Властолюбие — «этот сильно–рокочущий каратель, разбивающий повапленные могилы»[343](Зар. 273)… Но она — женщина, и свое властолюбие она естественно переносит на своего «всесильного жениха», которого она избирает своей волей, будучи слишком горда для сознания, что она лишь неволей ему подчинилась:


П л а ц и д
Что случилось?
К а н д и д а
Я не знаю! Ты ж рассказ запомни мой:
Эта персть — не кряж песчаный, эта персть — хрусталь литой!
Все насквозь доступно взору: исполин сидит могучий
На престоле вечном горя средь полей печали жгучей;
И кругом ряды густые мрачных витязей сидят…
Слышишь? Песнь поет победы своему владыке — ад!
Там стена: ее воздвигли злодеяний поколенья.
Там поныне вздохи веют, коим нет успокоенья.
Окружил обитель скорби ужасов кровавый ров:
Дале без конца клубится нерожденных сонм грехов.
И твои грехи, святоша, умножают силы ада,
Верь мне, старче: мое знанье — за падение награда!
Мне ль ты лилии подносишь? На насмешки нет терпенья:
Вы судить меня сошлися, бледной смерти отраженья!
(Вырывает у него лилии и топчет их.)
Сгинь, безжалостное небо, сгинь в творениях твоих!
Ты один на веки славься, — ты, всесильный мой жених!
П л а ц и д
Господи, Тебе лишь ведом благодати путь Твоей,
И что слезная молитва молча поверяет ей!

И, в–третьих, себялюбие, — «цельное, здоровое себялюбие, бьющее из могучей души», «именем своего счастья отгоняющее от себя все презренное, все немощное и робкое»[344](Зар. 274).

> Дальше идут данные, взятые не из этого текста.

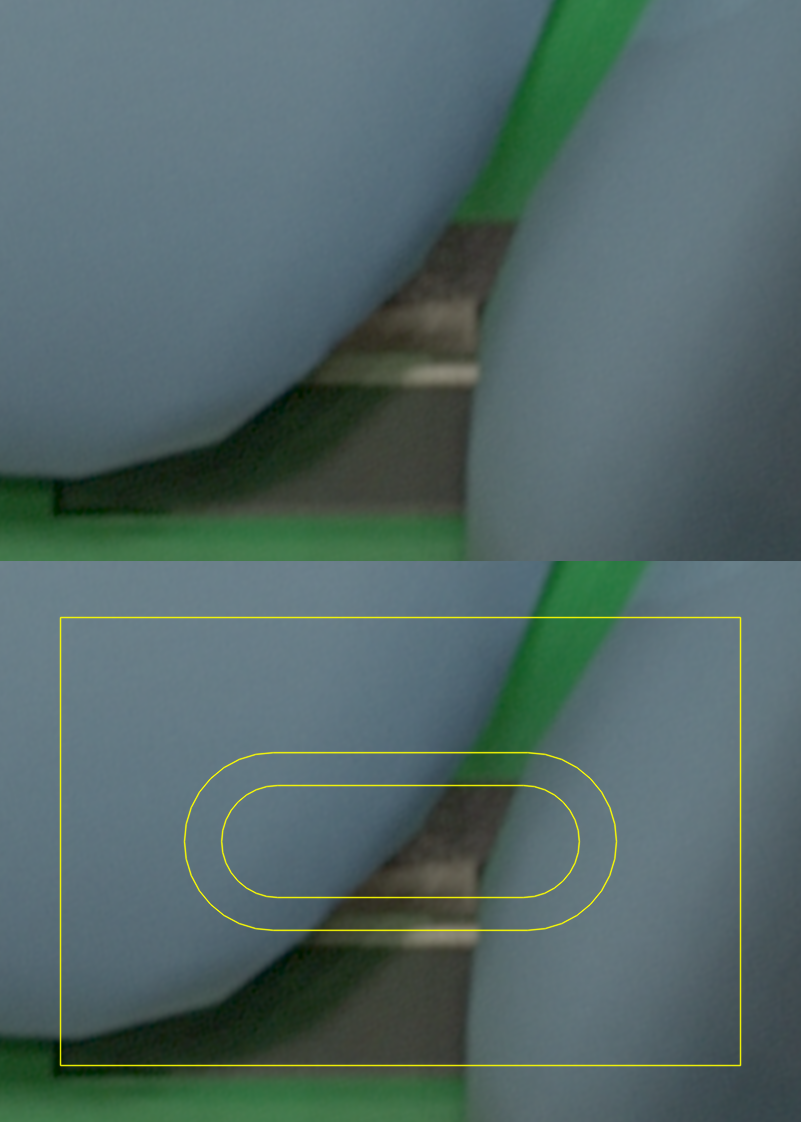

Этому она научилась еще тогда, когда ее мерой был Искушаемый на вершине горы:

Трусливую робость
Вовеки изгнала я:
Меня осенило
Сияние рая…

Но лишь теперь, переросши также и эту меру, она, могучая в своей осиротелости и от людей, и от Бога, бросает пришибленному Божьему слуге насмешливое слово:

Мерь людское! мне ж отныне мерой буду — я одна!

Жаль лишь, что здесь же, под рукой, и тот, кто уличит «высокомерие» этого нового стремления ее души. Плотнее и плотнее обхватывает ее упырь; ниже и ниже становятся круги ее ослабевающего полета. Уже покрылось поволокой робости смелое, вещее око; еще несколько беспомощных взмахов — и силы оставляют ее, раздирающий крик раздается из ее груди — крик ужаса, вызванный сознанием ее полной осиротелости и от людей, и от Бога:

Грудь моя разбита болью, но осколки вновь спаяет
Сладость прожитых мгновений, нега стоны заглушает!
Стань я прежней, я б вторично заплатила дань стыда;
Но стократ мне было б лучше не родиться никогда!
Где ж опора, где мой якорь средь стихии разъяренной?
Ты ль слеза? — О да, святая, друг последний обреченной!
О теките, мои слезы, изливай, родник живой,
Бесконечное мученье бесконечною струей!
Расплывись, младое тело, стань слезою, плоть и кровь!
Ах, быть может, эти волны чистыми предстанут вновь.
И когда душа от скверны в их омоется пучине,
Они озером заблещут в зеленеющей долине
И пошлют привет стыдливый тверди неба голубой:
«О решись в зерцале нашем лик узнать любимый твой!»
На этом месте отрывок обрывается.